Tools Of The Trade – Start Your Post Process Right!

Before your shoot….
Be prepared to get the best quality out of your project, with these simple steps below to get quality images.
And save time in your post production.

To start, there are a couple of things to carry if you are doing a shoot where there is time frame and money involved.
Yep, when you are hired for a shoot, generally, there is an expectation of delivery of files asap.
Just the way it is.
Of course, no matter what you are shooting, these tools below with help you create the finest images.

A: Color Chart
B: Exposure Calibration on set
C: Monitor Calibration

So Let’s get into iT!

One thing I have found is a must carry on your shoot is this:

A color chart. This is a super simple thing to add to the scene for the first shot in each lighting situation. Place it into the scene , or have your talent hold it in a way that reflects (sorry) the lighting, towards the lens.

The Datacolor Spyder Checkr Photo is my preferred choice.

What you are doing here is placing true and accurate color references into your shot so when you go to post you have a baseline color.

Know that you only put it into the first shot, and it doesn’t have to live in the scene.

I know you know, but just wanted to emphasize.

The unit includes 30 colors, 6 skin tones, 24 grey scales, 2 grey patches, 3 white adjustments and 3 black adjustments.
Because of the Ultra-matte targets, you get the truest color renditions in any lighting conditions for precision color correction of your image file. Basically, it ends up streamlining your post-production workflow by generating HSL-presets with the Spyder Checkr Software, for the most accurate, consistent color.

Here’s a video that shows best uses. Sure it does talk about the full line of products, and you can glean from it what applies to the way you shoot.

And also, this sweet unit that is simple to use, the Spyder Cube. I think of this as the best way to baseline exposure.
Sure, i tweak all of it at the end, but I want to have a standard to work from.



Plus it is reading light sources that may come from diff directions
The Spyder Cube’s unique 3-dimensional design differs from a traditional gray card. It allows you to see primary and secondary light sources for more precise white balance correction and includes a black trap for absolute black reference. Its chrome ball allows you to see specular highlights.
and not only gives you a grey scale but also has this small reflective ball on to get you the proper reflective shadows calibration.

Here is an instructional vid so you can see how it works.

If you have ever been on a VFX shoot, you will see the VFX supervisor holding a much larger reflective sphere on a stick, that will give them critical info in the post process.

Simply, choose either, or both. In conjunction, they cover exposure and color, and a great combo. If you go for only one, I’d say the Checkr.

And shoot RAW!

OK, you now have a series for photos that no matter what light you shot with, you have a standard coloration, grey scale, and reflective info in a frame.
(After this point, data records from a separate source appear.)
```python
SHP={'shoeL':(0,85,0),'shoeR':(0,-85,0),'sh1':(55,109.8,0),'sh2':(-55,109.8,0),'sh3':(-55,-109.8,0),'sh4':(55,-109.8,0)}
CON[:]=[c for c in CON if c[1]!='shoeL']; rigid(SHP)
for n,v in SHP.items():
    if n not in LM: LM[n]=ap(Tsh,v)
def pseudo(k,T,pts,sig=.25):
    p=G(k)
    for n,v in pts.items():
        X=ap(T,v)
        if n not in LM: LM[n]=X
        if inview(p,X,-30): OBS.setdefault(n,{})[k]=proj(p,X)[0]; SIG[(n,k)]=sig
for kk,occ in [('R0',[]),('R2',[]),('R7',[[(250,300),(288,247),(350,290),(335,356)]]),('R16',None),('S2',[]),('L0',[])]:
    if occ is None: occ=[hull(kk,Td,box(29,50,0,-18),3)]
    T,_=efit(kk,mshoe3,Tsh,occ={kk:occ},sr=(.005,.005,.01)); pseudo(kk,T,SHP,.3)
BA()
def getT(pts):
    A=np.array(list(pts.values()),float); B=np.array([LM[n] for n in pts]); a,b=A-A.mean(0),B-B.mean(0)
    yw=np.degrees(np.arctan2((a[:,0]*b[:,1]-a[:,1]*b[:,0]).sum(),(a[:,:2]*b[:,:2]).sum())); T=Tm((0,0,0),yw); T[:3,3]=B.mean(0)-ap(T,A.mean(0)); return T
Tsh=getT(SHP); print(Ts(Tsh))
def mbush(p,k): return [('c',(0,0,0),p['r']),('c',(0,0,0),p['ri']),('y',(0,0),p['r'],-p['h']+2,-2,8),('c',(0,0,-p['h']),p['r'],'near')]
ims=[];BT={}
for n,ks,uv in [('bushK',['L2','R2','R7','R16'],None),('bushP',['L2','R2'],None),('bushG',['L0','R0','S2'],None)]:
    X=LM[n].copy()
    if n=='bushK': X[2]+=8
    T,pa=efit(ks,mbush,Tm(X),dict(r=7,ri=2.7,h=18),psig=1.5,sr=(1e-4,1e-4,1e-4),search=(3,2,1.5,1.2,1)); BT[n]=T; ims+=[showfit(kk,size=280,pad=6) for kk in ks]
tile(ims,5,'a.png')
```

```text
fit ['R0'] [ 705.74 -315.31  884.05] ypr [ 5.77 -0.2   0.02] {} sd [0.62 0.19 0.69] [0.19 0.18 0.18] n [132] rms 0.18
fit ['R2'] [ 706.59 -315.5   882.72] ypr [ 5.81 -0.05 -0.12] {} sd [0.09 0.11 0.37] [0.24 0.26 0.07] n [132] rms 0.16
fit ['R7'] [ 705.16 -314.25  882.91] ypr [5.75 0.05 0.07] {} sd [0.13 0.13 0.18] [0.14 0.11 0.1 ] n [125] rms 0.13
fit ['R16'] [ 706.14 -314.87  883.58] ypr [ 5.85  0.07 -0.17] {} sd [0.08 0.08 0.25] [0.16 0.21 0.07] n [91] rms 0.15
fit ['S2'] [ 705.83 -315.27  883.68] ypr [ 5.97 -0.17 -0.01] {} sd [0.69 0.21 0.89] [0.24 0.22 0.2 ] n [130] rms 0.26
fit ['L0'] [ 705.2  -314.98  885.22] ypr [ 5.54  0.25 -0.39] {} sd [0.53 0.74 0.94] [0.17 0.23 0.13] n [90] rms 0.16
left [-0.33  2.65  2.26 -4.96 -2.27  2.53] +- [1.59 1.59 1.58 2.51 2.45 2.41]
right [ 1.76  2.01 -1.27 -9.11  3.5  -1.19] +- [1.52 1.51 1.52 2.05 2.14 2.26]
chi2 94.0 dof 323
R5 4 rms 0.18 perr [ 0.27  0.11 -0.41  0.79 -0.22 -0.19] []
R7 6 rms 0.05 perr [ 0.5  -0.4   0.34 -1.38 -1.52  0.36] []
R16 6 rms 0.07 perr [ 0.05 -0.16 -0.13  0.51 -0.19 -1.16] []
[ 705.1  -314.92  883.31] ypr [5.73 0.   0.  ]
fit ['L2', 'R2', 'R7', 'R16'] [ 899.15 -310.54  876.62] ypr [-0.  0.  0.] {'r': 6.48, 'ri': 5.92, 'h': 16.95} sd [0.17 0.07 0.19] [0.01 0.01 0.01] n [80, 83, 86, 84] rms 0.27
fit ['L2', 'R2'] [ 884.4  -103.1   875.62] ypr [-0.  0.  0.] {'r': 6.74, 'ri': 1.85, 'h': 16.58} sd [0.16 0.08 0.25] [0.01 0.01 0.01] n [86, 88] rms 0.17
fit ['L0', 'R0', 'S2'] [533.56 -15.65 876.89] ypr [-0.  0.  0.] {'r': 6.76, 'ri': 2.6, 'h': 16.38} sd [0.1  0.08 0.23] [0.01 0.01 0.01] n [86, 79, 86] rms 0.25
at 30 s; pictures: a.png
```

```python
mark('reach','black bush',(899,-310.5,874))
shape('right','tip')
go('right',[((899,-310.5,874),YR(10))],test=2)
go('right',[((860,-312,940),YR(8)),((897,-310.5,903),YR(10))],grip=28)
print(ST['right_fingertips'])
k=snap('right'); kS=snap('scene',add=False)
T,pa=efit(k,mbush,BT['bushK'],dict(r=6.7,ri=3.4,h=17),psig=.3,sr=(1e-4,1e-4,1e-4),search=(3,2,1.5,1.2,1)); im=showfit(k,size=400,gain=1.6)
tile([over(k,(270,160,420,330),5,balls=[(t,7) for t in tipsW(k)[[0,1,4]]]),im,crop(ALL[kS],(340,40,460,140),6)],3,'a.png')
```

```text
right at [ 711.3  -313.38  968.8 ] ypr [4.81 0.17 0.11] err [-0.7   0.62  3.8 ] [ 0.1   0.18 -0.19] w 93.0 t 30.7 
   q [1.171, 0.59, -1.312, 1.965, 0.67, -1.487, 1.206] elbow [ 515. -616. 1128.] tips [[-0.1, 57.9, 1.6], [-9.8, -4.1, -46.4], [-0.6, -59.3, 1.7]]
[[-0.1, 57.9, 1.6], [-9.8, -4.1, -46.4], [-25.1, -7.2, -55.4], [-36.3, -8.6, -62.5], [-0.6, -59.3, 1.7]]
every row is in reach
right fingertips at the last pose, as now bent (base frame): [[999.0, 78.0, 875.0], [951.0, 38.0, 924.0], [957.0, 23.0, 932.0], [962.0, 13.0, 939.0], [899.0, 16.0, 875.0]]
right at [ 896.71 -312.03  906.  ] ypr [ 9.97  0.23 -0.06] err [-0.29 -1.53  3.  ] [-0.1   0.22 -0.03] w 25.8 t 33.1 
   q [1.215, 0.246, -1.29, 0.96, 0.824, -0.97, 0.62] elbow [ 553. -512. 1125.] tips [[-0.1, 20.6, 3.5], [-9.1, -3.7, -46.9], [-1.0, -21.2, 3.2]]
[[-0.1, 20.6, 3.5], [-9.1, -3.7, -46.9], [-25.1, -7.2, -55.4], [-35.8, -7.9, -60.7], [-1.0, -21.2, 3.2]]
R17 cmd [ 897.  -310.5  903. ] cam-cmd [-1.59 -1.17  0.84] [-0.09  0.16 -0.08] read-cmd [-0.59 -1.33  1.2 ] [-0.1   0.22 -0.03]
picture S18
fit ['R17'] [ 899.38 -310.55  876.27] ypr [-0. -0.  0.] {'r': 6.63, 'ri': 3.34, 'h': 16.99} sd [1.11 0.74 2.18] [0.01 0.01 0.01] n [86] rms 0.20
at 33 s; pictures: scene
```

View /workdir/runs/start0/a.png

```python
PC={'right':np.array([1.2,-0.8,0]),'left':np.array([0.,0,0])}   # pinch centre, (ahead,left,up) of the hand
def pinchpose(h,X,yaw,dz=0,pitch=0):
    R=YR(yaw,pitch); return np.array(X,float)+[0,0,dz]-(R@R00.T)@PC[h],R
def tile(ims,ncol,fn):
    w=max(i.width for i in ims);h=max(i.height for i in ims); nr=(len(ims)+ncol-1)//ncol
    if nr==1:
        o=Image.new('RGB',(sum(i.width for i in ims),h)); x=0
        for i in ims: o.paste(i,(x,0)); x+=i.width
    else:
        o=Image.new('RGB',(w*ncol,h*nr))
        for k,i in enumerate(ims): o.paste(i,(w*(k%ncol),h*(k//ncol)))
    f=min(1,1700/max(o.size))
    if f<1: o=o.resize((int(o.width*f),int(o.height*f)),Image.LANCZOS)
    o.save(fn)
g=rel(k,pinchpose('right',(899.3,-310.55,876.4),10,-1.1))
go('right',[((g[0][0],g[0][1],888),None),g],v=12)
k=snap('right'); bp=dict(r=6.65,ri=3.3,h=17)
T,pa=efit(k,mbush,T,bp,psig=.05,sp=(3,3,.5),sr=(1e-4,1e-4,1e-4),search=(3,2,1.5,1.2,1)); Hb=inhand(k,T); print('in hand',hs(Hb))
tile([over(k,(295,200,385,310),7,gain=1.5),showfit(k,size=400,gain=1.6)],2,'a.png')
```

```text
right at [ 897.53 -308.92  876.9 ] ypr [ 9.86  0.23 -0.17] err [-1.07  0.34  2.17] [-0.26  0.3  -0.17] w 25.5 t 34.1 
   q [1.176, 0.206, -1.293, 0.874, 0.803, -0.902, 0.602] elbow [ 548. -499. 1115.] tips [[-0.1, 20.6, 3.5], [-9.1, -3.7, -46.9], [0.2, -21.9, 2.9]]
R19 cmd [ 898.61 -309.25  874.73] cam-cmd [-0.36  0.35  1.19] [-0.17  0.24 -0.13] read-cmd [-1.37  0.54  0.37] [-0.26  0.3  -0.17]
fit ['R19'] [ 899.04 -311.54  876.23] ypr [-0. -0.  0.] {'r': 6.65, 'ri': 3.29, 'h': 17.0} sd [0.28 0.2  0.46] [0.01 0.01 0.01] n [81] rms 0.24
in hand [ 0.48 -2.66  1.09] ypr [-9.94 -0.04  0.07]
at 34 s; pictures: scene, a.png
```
The next part, which is an often overlooked by newbies and semi pros, is the calibration of your monitor.

It does depend on the light in the room that your monitor sits, and how consistent it will be.
I know you may be working on a laptop in the field, and maybe more important to calibrate the monitor.

Datacolor has a unit that makes color calibration super easy! It’s the Spyder X,

Basically, you install the software, plug in the device, and launch the program.
It will automatically start walking you through the simple steps. Even tells you where to place the calibration device.

See that screen below? It has the shape of the calibration unit that pops up so you know exactly where to place it.
One simple initial correction to the white balance, and you’re off!

It also locks onto itself. One part is the balance part to hang off the back of your monitor, so the front part reads and calibrates the monitor.

One thing it also reads, is the ambient light in your environment, See that red, raised thing about the units name? That is seeing what you room light is like.

In a perfect world you would have an Eizo monitor, blinders on the monitor, and a consistent light in the room every time you color correct.

May not be your reality. I know it isn’t mine.

Now, time changes things, and light differences changes things, so when you save the calibration file, the software will remind you in a month to do it again.

Yeah, I wish I could just do it once, and never again, but not the way monitors work, unfortunately.

Now the main unit you should get is the Spyder Pro. If you are working with 2 monitors, you want to get the elite software.
Nothing worse than to have different results on 2 monitors.
To be honest, I have 2 diff models from Dell, and I’ve had to match them up so I could use either to export correct color, and exposure files for whatever use.

There you go! Some tools of the trade that you should incorporate into your workflow!